Can Nigeria’s Shadow Gov't Rise To Its Challenge?

By Emeka Asinugo, KSC
Former U.S. President Barack Obama (left) stands with Nigerian President Muhamamdu Buhari (second right), G7 summit participants and outreach delegates at a family picture event at the Elmau castle in Kruen, Germany, on 8 June 2015. Photo courtesy REUTERS/Christian Hartmann and right, Isioma Adeyemi as she celebrates her 'win'.
NOV 2, 2019 OPINION
Former U.S. President Barack Obama (left) stands with Nigerian President Muhamamdu Buhari (second right), G7 summit participants and outreach delegates at a family picture event at the Elmau castle in Kruen, Germany, on 8 June 2015. Photo courtesy REUTERS/Christian Hartmann and right, Isioma Adeyemi as she celebrates her 'win'.

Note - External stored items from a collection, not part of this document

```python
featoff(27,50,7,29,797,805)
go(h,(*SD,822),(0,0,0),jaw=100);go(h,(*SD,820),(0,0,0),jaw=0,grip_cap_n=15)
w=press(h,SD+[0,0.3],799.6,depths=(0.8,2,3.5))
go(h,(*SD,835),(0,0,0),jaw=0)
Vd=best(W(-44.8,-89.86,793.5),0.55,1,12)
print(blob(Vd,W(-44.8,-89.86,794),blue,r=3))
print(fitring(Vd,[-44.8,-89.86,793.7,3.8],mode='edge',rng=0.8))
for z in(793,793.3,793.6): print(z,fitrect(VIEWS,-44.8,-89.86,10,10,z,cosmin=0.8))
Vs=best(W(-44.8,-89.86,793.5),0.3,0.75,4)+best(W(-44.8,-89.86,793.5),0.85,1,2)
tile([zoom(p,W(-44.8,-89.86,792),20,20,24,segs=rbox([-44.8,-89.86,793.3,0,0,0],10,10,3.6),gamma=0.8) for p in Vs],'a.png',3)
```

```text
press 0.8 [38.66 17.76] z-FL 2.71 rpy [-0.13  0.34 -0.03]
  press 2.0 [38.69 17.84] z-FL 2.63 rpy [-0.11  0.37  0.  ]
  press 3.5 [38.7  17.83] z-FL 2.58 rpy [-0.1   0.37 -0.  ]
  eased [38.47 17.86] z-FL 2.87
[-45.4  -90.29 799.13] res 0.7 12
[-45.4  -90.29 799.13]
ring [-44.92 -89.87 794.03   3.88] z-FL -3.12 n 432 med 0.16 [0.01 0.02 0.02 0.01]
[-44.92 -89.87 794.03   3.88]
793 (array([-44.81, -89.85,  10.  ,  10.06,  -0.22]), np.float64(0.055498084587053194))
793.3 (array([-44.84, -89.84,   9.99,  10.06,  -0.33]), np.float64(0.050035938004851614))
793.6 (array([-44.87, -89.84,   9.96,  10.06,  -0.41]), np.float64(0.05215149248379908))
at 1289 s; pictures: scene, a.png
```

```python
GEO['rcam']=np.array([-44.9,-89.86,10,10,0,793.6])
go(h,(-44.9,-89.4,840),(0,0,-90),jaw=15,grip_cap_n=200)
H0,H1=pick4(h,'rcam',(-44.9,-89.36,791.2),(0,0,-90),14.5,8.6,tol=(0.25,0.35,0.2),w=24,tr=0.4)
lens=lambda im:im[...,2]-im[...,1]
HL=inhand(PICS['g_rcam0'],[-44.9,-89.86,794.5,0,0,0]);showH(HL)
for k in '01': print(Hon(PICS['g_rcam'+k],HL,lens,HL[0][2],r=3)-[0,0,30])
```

On 20 July 2015, Nigerian President Muhammadu Buhari visited President Barack Obama in Washington DC. He had planned for them to discuss Boko Haram and Nigeria’s ailing economy during his visit to the White House. But it had also been speculated that Obama might come up with some other proposals. It was pretty well known around the world that Washington planned to pressure Nigeria to rescind its anti-gay law and end its persecution of known and suspected homosexuals. The U.S. Assistant Secretary of State for African Affairs, Linda Thomas-Greenfield, had in fact said that the Obama administration elected to protect the lesbian, gay, bisexual and transgender community as part of its foreign policy commitment.

“As a government, it is one of our high priorities and strong values that discrimination against anyone based on sexual orientation and gender identity is wrong. We believe that human rights should be accessible to everybody. As a matter of policy, we will continue to press on the government of Nigeria as well as other governments which have provided legislation against the LGBT community”, Thomas-Greenfield said during a chat with local and international journalists in Washington DC.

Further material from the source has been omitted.